Womanist Imagination and Liberation from the Politics of Colorblind Positivism

This post is part of our forum on “Womanist Theology.

Black women reading the Bible (Shuttterstock)

In a 2018 podcast debate with journalist Ezra Klein, popular neuroscientist Sam Harris asserted against his interlocutor, “[Y]ou are unwilling to differentiate scientific fact and scientific data and reasonable extrapolations based on data, from past injustices in American history; these are totally separate things.” Harris was arguing for an honest look at Charles Murray’s presentation of supposed IQ differences among racial groups in the United States, while Klein was urging for a more historically-informed interpretation of said data. This interaction occurred a few years before the mainstream uproar over the exploration of Black history and so-called “CRT” in public institutions. But Harris’ accusation, along with similarly narrow pontifications from numerous media figures since, indicates the existence of a colorblind positivism undergirding much of public American discourse. This approach stems from a particular epistemological tradition in Western philosophy, but, more gravely, it is a white supremacist outgrowth that has been used to neutralize race-related conversations, obscuring the struggles of Black Americans for centuries. Of course, this does not stand without refutation, as many have incisively exposed the insufficiency of such an approach by their prophetic lives. The task, then, is to continuously return to these voices, against restrictive conceptions, and, in this endeavor, profound guides to new imaginations show up in womanist perspectives.

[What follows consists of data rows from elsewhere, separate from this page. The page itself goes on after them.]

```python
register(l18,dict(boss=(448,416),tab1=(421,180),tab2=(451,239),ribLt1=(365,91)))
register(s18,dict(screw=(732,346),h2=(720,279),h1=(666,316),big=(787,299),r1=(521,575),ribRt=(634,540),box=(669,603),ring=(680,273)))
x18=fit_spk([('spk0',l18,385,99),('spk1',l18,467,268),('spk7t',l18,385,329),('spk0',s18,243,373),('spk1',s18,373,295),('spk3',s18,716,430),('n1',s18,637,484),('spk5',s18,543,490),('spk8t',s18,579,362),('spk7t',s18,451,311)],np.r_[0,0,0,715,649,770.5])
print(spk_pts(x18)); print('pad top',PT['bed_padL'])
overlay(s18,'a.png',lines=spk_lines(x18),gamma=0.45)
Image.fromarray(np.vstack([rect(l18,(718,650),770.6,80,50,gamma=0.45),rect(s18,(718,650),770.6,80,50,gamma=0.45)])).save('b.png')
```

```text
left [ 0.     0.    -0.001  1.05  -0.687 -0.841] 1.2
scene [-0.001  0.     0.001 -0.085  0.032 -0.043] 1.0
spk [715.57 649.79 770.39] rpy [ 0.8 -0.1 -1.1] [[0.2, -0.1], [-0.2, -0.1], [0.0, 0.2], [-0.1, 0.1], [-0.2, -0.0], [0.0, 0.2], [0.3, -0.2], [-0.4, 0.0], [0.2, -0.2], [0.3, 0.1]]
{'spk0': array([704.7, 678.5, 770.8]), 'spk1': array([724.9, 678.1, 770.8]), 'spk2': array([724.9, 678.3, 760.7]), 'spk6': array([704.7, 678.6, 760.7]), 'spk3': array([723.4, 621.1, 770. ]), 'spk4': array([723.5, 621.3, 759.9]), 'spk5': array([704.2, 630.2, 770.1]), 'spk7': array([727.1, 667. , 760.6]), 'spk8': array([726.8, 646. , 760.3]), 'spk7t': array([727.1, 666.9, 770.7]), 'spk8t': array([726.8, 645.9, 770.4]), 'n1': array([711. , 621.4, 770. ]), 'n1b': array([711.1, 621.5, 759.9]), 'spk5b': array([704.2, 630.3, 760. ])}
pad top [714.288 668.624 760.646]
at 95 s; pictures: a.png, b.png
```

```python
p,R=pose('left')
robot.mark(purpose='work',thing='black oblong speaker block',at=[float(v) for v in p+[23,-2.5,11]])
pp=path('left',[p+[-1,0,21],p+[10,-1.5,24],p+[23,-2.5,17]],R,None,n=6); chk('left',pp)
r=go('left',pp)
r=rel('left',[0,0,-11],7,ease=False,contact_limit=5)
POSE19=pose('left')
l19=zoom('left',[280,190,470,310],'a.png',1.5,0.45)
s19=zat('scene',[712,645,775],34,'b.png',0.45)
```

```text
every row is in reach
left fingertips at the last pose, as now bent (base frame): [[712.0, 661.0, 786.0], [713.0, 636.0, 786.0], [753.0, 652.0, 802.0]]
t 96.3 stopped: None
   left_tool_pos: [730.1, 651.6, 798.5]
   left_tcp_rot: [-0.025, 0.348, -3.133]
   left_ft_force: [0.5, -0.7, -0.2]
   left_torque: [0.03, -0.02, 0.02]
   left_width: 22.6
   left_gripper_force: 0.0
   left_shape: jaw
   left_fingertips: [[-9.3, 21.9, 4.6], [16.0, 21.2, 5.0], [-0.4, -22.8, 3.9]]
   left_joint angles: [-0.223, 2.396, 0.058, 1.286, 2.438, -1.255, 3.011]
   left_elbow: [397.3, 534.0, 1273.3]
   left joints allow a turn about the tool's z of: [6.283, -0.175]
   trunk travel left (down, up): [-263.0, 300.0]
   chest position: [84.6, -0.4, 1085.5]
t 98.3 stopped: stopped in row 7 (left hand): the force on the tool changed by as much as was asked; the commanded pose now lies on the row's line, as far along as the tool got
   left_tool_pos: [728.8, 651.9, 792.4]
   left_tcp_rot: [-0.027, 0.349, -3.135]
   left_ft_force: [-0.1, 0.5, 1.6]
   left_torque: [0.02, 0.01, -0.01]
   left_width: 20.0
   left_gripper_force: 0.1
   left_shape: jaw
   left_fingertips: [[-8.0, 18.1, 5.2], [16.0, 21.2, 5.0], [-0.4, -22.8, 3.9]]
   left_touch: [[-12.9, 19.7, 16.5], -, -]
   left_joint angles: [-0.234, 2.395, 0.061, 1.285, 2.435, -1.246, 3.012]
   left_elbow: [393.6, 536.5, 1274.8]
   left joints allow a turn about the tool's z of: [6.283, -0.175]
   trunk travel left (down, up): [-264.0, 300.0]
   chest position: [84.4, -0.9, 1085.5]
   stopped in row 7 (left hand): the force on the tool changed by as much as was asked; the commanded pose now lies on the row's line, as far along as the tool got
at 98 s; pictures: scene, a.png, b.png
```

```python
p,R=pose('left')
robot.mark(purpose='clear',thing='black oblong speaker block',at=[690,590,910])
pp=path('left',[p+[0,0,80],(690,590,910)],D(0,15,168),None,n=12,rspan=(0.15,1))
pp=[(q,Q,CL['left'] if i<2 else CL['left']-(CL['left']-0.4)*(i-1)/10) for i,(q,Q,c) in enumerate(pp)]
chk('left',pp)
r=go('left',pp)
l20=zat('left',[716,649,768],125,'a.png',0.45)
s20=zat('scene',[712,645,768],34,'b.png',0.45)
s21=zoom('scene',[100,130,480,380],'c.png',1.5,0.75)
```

In Sisters in the Wilderness, womanist scholar Delores Williams declares, “Hagar has ‘spoken’ to generation after generation of black women because her story has been validated as true by suffering black people.” This statement follows an introductory exploration of the character Hagar in the Hebrew tradition, coming from Genesis 16:1-6. In the narrative, Hagar is an African slave woman, subjected to a patriarchal system in which she has no power against the authority of her mistress, Sarai, much less the patriarch himself, Abram. Her owners desire an heir which Sarai cannot produce. And this puts Hagar in a predicament of forced motherhood and surrogacy, the slave stepping in as the producer of an heir, a wet-nurse, and caretaker for children. Williams details the significance of Hagar’s running away, her naming of God, and her return to her owners’ house. It displays the need for survival and quality of life in the wilderness before any kind of liberation may or may not occur but also a kind of self-liberation, rebellion, and empowerment on the part of Hagar that gives voice to the experience of many faithful Black American women in history.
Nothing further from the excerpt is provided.